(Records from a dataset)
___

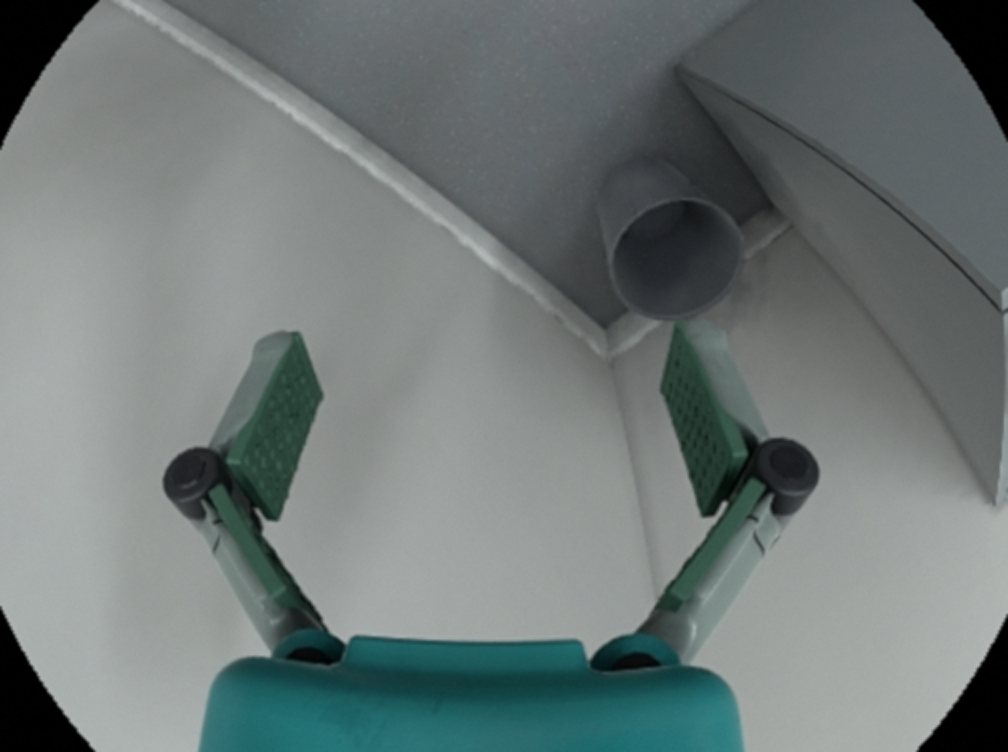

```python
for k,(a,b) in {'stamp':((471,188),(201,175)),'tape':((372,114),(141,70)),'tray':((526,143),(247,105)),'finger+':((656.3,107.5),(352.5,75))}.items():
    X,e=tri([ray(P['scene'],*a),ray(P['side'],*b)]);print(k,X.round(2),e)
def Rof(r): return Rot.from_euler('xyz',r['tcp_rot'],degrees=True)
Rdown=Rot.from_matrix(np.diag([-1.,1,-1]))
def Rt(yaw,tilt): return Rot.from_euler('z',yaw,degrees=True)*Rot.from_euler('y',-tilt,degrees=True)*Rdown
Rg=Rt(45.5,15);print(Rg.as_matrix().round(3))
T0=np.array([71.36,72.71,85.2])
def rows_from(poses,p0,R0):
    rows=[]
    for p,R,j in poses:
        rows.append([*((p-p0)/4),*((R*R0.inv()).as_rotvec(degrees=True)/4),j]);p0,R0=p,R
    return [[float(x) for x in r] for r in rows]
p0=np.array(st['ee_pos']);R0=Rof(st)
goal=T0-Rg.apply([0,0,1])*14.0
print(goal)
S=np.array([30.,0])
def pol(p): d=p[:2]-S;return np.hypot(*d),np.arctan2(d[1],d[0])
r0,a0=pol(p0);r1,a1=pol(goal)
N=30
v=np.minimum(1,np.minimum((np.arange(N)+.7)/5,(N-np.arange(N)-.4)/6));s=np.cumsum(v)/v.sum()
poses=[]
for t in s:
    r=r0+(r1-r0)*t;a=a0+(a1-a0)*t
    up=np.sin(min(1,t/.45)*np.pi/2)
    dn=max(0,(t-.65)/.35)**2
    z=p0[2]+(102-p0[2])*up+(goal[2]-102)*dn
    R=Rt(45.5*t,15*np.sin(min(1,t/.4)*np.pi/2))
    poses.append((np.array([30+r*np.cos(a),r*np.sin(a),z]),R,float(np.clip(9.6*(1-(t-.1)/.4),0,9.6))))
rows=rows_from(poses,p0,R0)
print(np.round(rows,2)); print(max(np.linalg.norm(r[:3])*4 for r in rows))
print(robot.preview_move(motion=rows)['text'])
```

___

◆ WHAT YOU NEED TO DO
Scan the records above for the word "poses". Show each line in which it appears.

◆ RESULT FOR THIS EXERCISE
def rows_from(poses,p0,R0):
    for p,R,j in poses:
poses=[]
    poses.append((np.array([30+r*np.cos(a),r*np.sin(a),z]),R,float(np.clip(9.6*(1-(t-.1)/.4),0,9.6))))
rows=rows_from(poses,p0,R0)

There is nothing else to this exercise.